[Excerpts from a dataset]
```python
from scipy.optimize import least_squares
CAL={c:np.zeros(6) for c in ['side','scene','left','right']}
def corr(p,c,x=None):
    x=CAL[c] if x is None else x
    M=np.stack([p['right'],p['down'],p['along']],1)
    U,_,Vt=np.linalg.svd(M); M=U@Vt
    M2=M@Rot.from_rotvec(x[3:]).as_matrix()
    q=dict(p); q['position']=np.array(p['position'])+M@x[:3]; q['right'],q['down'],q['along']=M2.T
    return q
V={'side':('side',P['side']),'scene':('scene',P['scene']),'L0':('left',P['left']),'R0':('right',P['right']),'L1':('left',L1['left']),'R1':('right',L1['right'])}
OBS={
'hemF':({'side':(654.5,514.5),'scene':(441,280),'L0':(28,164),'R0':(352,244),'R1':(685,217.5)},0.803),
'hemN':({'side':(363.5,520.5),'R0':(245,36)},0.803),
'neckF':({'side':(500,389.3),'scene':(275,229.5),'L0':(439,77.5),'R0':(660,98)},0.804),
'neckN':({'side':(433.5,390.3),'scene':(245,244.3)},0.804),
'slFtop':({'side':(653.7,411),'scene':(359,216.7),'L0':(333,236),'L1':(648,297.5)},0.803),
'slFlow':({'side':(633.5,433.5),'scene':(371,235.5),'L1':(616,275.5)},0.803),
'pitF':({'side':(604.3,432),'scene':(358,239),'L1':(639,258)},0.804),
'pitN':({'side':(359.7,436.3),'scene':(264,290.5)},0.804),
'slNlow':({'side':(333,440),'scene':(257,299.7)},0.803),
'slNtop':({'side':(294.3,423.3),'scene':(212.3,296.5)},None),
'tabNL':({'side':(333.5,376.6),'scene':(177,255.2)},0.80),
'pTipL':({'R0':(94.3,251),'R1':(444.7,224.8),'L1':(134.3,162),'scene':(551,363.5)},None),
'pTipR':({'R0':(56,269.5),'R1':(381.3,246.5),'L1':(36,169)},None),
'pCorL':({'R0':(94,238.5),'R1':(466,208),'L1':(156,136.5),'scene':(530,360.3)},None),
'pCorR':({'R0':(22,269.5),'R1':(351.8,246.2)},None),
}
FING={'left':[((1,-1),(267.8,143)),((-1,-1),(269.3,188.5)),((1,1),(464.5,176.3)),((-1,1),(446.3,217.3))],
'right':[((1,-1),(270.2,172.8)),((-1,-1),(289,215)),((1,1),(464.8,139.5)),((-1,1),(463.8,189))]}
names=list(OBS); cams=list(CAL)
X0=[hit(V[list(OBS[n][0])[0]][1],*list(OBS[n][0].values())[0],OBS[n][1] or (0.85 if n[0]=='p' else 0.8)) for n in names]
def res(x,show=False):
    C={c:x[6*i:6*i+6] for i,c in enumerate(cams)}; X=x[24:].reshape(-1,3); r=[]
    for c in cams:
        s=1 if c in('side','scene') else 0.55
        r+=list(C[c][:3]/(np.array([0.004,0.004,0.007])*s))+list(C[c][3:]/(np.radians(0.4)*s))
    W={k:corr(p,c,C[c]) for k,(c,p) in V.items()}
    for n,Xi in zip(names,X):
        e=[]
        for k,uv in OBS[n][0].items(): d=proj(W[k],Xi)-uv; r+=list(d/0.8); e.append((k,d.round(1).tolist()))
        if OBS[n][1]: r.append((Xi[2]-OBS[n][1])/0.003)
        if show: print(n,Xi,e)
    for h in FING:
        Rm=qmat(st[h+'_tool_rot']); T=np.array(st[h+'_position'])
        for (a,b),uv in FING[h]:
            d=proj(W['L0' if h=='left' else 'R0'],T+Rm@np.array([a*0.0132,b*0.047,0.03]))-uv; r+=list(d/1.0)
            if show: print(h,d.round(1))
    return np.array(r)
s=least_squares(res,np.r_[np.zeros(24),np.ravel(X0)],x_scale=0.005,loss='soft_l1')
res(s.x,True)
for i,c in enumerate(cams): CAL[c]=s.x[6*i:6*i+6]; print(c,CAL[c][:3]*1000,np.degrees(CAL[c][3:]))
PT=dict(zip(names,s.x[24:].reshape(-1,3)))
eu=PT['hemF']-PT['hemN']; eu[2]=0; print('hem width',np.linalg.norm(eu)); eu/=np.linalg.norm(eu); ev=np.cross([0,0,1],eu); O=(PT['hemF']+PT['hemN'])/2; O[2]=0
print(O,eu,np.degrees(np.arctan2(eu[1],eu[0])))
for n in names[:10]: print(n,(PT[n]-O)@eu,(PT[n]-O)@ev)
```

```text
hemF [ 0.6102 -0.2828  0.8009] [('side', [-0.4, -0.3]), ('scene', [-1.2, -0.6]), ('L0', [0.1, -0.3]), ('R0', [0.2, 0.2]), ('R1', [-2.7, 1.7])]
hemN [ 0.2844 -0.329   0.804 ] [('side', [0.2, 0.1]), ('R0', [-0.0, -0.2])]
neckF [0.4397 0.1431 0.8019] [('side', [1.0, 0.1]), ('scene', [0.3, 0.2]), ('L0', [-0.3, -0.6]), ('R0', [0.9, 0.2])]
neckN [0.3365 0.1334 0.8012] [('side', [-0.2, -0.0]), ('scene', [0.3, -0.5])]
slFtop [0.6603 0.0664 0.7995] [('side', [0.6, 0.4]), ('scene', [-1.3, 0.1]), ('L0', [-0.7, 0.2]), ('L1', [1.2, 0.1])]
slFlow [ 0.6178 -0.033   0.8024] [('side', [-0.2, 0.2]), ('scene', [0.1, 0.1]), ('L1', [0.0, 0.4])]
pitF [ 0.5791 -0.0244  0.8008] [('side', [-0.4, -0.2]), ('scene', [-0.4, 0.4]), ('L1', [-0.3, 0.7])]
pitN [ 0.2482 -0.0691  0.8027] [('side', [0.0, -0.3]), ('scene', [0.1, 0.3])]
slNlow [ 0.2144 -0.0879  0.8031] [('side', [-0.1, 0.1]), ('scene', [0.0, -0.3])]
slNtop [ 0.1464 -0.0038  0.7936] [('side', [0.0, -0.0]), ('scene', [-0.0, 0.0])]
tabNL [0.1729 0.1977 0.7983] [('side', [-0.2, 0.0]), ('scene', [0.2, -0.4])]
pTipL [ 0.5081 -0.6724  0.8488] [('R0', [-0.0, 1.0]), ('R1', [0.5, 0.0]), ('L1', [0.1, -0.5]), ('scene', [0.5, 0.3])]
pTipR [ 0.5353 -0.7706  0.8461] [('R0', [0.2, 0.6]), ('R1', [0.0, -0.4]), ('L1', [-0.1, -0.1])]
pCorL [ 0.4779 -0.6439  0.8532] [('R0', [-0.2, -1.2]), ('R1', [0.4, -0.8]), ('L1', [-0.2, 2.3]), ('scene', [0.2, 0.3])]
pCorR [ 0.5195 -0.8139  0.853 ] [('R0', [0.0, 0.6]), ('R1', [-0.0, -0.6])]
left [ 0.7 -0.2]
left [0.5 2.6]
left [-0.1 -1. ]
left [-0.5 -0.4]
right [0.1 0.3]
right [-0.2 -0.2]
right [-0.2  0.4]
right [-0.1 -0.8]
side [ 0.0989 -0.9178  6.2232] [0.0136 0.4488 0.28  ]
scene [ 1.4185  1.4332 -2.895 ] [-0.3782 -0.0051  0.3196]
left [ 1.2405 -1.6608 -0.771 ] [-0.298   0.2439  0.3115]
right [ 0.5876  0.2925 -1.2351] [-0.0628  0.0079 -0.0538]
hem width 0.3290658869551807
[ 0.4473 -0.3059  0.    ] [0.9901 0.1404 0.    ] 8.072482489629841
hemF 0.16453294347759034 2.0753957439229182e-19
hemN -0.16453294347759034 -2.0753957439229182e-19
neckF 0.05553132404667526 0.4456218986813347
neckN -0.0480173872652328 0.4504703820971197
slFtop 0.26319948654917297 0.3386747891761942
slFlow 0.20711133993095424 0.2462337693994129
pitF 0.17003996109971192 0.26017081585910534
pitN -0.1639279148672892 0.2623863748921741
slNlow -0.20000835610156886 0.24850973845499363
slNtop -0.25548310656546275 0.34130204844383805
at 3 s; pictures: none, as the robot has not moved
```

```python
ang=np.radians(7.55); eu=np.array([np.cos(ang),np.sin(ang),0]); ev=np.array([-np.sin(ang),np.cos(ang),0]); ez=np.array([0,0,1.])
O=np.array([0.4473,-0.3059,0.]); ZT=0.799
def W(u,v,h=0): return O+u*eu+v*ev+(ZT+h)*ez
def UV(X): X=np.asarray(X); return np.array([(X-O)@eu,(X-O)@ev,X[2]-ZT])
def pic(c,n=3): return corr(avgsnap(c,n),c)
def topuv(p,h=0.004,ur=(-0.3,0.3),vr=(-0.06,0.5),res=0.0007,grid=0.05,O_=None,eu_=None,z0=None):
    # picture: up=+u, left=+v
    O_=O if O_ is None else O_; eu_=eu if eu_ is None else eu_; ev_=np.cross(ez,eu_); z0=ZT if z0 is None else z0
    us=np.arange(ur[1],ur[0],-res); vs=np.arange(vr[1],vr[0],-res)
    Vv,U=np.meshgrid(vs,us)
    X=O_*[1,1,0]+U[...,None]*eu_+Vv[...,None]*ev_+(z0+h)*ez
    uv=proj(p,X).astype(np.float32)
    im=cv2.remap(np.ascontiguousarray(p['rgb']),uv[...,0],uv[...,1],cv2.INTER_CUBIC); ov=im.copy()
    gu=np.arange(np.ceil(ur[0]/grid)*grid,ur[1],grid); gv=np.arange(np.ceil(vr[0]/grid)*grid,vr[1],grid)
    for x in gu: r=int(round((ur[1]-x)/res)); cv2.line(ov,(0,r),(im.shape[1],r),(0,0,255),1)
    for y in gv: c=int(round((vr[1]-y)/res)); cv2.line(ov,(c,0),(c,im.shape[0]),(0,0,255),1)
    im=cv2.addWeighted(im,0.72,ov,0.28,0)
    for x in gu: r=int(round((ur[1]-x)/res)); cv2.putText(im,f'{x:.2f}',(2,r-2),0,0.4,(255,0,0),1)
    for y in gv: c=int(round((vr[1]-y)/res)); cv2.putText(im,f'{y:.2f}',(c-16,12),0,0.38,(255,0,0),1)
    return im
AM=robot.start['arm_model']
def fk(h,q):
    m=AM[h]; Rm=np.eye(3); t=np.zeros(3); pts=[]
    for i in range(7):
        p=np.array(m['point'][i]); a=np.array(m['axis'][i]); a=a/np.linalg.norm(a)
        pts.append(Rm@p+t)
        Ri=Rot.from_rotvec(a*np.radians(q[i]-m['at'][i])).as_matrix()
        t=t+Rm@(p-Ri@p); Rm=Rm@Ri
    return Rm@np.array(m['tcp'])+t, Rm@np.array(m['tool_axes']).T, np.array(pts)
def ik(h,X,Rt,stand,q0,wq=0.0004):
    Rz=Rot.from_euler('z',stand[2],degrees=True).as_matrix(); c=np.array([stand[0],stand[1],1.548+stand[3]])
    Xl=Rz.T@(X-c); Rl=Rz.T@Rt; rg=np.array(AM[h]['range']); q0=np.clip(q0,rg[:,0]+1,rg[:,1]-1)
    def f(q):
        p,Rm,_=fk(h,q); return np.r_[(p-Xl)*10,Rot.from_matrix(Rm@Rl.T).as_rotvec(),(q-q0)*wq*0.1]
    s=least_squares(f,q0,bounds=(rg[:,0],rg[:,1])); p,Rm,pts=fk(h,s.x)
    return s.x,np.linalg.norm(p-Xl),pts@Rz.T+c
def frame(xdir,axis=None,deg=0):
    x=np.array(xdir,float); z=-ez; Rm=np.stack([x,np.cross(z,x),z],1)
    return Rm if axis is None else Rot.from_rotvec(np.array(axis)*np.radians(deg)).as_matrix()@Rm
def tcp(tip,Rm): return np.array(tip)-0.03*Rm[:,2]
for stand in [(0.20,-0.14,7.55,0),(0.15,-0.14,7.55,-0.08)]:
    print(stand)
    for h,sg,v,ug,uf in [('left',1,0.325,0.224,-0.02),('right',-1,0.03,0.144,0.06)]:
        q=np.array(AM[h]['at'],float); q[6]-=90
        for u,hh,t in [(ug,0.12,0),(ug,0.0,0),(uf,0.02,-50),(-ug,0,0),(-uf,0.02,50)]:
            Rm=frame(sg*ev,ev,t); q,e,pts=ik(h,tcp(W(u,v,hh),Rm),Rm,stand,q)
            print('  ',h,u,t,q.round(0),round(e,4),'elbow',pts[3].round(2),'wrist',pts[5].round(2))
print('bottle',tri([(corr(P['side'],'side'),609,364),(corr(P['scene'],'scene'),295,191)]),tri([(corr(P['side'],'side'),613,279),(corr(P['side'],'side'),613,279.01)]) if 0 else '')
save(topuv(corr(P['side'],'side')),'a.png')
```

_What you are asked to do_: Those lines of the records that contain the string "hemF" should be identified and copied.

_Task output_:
'hemF':({'side':(654.5,514.5),'scene':(441,280),'L0':(28,164),'R0':(352,244),'R1':(685,217.5)},0.803),
eu=PT['hemF']-PT['hemN']; eu[2]=0; print('hem width',np.linalg.norm(eu)); eu/=np.linalg.norm(eu); ev=np.cross([0,0,1],eu); O=(PT['hemF']+PT['hemN'])/2; O[2]=0
hemF [ 0.6102 -0.2828  0.8009] [('side', [-0.4, -0.3]), ('scene', [-1.2, -0.6]), ('L0', [0.1, -0.3]), ('R0', [0.2, 0.2]), ('R1', [-2.7, 1.7])]
hemF 0.16453294347759034 2.0753957439229182e-19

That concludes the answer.